When you’re doing your overhead press with dumbbells make sure the seat has a back for support. Press up the dumbbells all the way up to the ceiling just shy of locking your elbows. When you lower the weights, bring them back down only to shoulder level and then back up again.
This next shoulder exercise is named the side lateral raise. This works the medial head of the shoulder muscle. This is going to be the best shoulder workout for widening our higher body and giving you that v-shape.
Here’s how to try this shoulder workout. Stand with your knees shoulder lenght apart and slightly bent. Grab 2 dumbbells with your palms facing inward. Keep your arms a touch bent also. Raise your arms to your shoulder level and then back down again.

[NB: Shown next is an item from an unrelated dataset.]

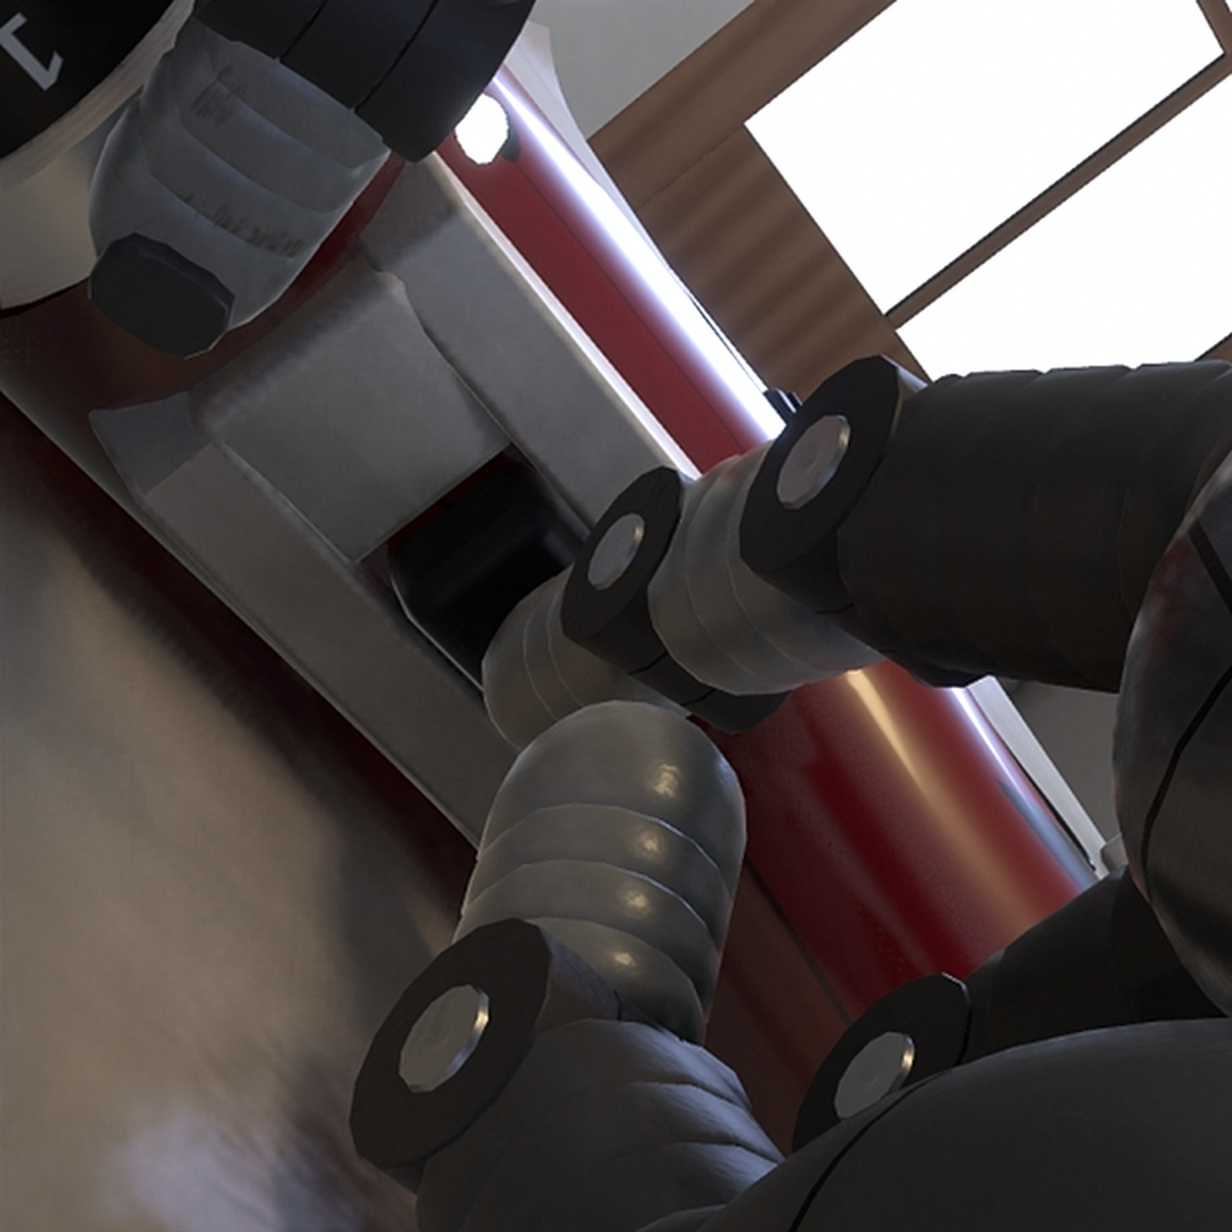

These two exercises will give you the best shoulder workout ever. It’s important to remember that there is no need for plenty of other shoulder exercises. These two will give you the most bang for your buck as far as size and strength go.
Many people forget that your shoulders get worked as a side-product of many of the other exercises we’re doing at the gym. What tends to happen is that they overwork their shoulder muscles and hinder their progress as a consequence.
By the way, if you really want the best workout program that will give you the quickest results, you probably want to look into this No Nonsense Muscle Building Review.
There’s no need to isolate the anterior or posterior shoulder muscles. The rationale is that the anterior muscles get stimulated while doing bench press exercises while the posterior shoulder muscles get stimulated while doing seated rows for your back.
Shoulder muscles respond more to the standard of the workout instead of the quantity. Make efforts to remember that.
Here are a couple routines which will give you the best shoulder workout ever
Shoulder Workout Routine 1:
Seated Overhead Dumbbell Press 2 sets of 5-7 reps
Standing Dumbbell Side Laterals 1-2 sets of 10-12 reps
Since I know you may doubtless continue doing isolation exercises for the anterior and posterior heads for awhile, check out the following routine.
Shoulder Routine 2:
Standing Dumbbell Side Laterals 1-2 sets of 10-12 reps
Seated Rear Lateral Dumbbell Raise 1 set of 10-12 reps
Standing Front Dumbbell Raise 1 set of 10-12 reps
Seated Overhead Dumbbell Press 2 sets of 5-7 reps
That shoulder workout is truly all you’ll ever need right there!
This isn’t a time to slack. You need to bump it to total muscle failure if you wan to see results. Ensure that you can’t do another rep without messing up your form. Also make sure to keep your ends in a log book to track progress and results. Remember what gets tracked gets measured.